紅い目と自分の目が合う。それだけで相手がこちらをそこらの石程度にしか思っていないことが分かるが、それで結構であった。
あれほどの生物が自分のような矮小な存在にそれ以上の意を向ける必要は無い。それでこそ超越した存在の証である。
迫る距離が、残された絵に費やせる時間と命の刻限。刹那とも言える時間の中で己の全てを一枚の絵に描き起こす。
やがて眼前にその生物が立つ。近付くだけで肌が焼けるような存在感。だが今は恐怖よりも歓喜の方が優っていた。
あれほど焦がれた存在が手に届く距離まで来ている。
それと時を同じくして、白紙の上を走らせていた鉛筆の動きも止まる。完成した絵を見て頷く。
生涯最後の絵。それは初めてこの生物を描いたときと意図せず同じ構図であった。だがその完成度は比べものにならない。
ようやく――ようやく追いつくことが出来たかな。
密かに満足するとスケッチブックを閉じ、遠く離れた場所に向けて放る。折角出来た絵である、あの世まで持っていくのは忍びない。
生物の青白い光が輝きを増していく。これから何をするのか考えなくても分かる。
「ならせめて」
記憶の中に焼き付いて離れることの無い光。
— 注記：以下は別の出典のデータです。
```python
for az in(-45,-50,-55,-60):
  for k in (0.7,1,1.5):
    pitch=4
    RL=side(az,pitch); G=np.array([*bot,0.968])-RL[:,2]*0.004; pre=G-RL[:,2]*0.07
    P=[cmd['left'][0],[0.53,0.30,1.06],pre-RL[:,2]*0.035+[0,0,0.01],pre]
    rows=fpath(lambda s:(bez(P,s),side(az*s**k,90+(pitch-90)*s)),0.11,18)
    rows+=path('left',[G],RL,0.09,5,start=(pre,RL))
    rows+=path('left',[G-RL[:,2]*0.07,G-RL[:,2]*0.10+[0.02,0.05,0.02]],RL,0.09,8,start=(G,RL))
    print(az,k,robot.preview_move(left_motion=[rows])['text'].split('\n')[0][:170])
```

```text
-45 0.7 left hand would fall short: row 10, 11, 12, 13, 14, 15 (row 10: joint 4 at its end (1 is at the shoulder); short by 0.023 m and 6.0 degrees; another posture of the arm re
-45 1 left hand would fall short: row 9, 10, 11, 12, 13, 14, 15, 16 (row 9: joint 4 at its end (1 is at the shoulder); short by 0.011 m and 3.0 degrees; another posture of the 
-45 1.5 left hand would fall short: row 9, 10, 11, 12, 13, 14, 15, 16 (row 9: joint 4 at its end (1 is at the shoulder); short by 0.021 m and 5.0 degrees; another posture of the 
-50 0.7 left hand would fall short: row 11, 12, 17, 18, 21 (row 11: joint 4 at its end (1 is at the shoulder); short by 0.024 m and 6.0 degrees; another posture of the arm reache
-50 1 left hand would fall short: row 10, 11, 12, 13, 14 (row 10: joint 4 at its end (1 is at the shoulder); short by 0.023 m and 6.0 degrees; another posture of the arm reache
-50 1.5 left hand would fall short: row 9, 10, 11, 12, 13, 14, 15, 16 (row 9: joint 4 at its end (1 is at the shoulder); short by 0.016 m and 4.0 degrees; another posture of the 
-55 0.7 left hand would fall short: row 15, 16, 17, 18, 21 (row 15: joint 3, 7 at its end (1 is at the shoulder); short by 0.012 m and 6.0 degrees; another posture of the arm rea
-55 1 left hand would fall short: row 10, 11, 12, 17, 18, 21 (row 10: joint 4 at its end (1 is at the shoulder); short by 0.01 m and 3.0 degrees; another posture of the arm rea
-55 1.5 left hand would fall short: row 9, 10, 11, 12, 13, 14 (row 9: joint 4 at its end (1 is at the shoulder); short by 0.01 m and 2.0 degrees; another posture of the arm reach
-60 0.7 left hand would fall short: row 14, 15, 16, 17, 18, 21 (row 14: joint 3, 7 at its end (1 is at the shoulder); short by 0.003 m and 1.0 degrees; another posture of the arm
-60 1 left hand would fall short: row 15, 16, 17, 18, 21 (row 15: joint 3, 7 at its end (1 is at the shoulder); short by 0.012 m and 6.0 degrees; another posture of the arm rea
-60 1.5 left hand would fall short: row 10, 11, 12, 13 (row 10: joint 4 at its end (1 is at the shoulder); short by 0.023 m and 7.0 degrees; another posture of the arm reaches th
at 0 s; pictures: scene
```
それに老い、朽ちた手を伸ばす。
「その光に――」
◇
ある国に一人の高名な画伯がいた。
その画伯は変わりものとして有名であり生涯たった一つの絵を描き続け、曇天のときには嬉々とした様子で外へ出かけるという奇行もあった。
しかし晩年体調を崩し全く絵を描くことが無くなったが、ある日雷が鳴り響く空の時に突如として家を飛び出し、そのまま行方をくらませてしまった。
必死に捜索をしたが見つかることは無く、唯一見つけることが出来たのは画伯が愛用していたスケッチブックのみ。
画伯が最期に描いた一枚。それは鉛筆のみで描かれたものであったが、どういった訳か見る者全てがその絵が光を放つような錯覚を覚えるという。
鬣を持ち雄々しくも美しく命に満ち溢れた生物。画伯が一生を掛けて描き続けたもの。
誰かは言う。
きっと画伯はこの生き物の下へと旅立ったのだと。
そして旅立った画伯はきっと幸せだっただろう。そうじゃなければこんな絵を描くことなんて出来ないから。
だってこんなにもこの生き物のことを愛おしく思っているのだから。
キリンさんが好きです。でもキリン装備の方がもっと好きです。
今回の話は初期に考えていたものを形にしてみました。初めはこんな風に一話完結で登場人物に名前など一切ない感じの話でした。
設定的には国や時系列が全く異なるというもので書いています。
連続した話がメインストーリーならこういった話はサブストーリーでサブはこんな形で書いていきたいと思っています。